USAID was one of the first targets of the Trump administration’s Department of Government Efficiency, or DOGE. Announcing the decision to disband the agency, Elon Musk, DOGE’s leader at the time, said his team had “spent the weekend feeding USAID into the woodchipper.” That move eliminated nearly ninety percent of nutrition and disease-prevention funding and led to drastic reductions in U.S. support for the AIDS relief program, known as PEPFAR, that has been credited with saving more than 25 million lives since it was launched in 2003 under President George W. Bush.
Public-health researchers have tried to estimate the number of deaths linked to the dismantling of USAID. It’s not easy, Nicholas Kristof of the NY Times wrote recently, adding that “the only debate is whether to measure the dead in the thousands, tens of thousands or hundreds of thousands.” The White House said it was going after USAID in the name of eliminating “waste and abuse.” As a result of the agency’s dismantling, Kristoff pointed out, many millions of dollars of life-saving medicine are now sitting in warehouses “gathering dust, and some of them are approaching their expiration date and may have to be destroyed, at very significant cost, because the Trump administration canceled the program to distribute them.”

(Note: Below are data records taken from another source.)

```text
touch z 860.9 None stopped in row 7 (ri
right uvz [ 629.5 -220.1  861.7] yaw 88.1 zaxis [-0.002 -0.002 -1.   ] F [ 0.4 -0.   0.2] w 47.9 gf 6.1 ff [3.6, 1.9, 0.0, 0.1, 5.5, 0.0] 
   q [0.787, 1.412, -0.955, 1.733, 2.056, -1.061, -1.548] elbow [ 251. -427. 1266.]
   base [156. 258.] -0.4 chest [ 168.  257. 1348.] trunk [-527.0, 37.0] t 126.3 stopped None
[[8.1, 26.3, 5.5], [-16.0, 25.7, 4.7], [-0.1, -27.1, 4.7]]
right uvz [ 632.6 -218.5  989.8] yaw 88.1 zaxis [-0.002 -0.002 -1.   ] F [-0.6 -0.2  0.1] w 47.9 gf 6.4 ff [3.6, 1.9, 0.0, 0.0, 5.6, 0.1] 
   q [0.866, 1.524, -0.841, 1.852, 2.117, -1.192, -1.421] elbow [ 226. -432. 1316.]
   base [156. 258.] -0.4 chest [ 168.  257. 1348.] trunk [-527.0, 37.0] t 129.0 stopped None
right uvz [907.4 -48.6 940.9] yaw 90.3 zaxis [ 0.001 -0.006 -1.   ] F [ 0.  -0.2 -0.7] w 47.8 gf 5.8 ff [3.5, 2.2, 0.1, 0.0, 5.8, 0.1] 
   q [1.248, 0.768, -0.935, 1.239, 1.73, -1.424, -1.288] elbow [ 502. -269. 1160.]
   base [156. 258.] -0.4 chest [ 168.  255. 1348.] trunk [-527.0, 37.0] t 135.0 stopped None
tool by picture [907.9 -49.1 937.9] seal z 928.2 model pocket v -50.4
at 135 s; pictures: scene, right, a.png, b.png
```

Jennifer Nielsen’s job was another casualty of the decision to get rid of USAID. She was a “workaholic,” she says, often putting in nine or ten hours a day because she found the work so fulfilling. She points out that U.S. foreign aid, while adding up to less than one percent of the federal budget, played a part in reducing extreme poverty and pregnancy-related deaths by about half over the past three decades.
Nielsen treasures a photograph of herself with a group of women in the West African nation of Niger. She had gone there to help evaluate a program intended to improve nutrition and bring greater food security while building a team of local anti-hunger workers. The photograph reminds her of their excitement over their newfound knowledge – and their gratitude for America’s support. “If only I could bring people to meet the communities where I worked,” Nielsen says. “Because they are so full of love for their children.”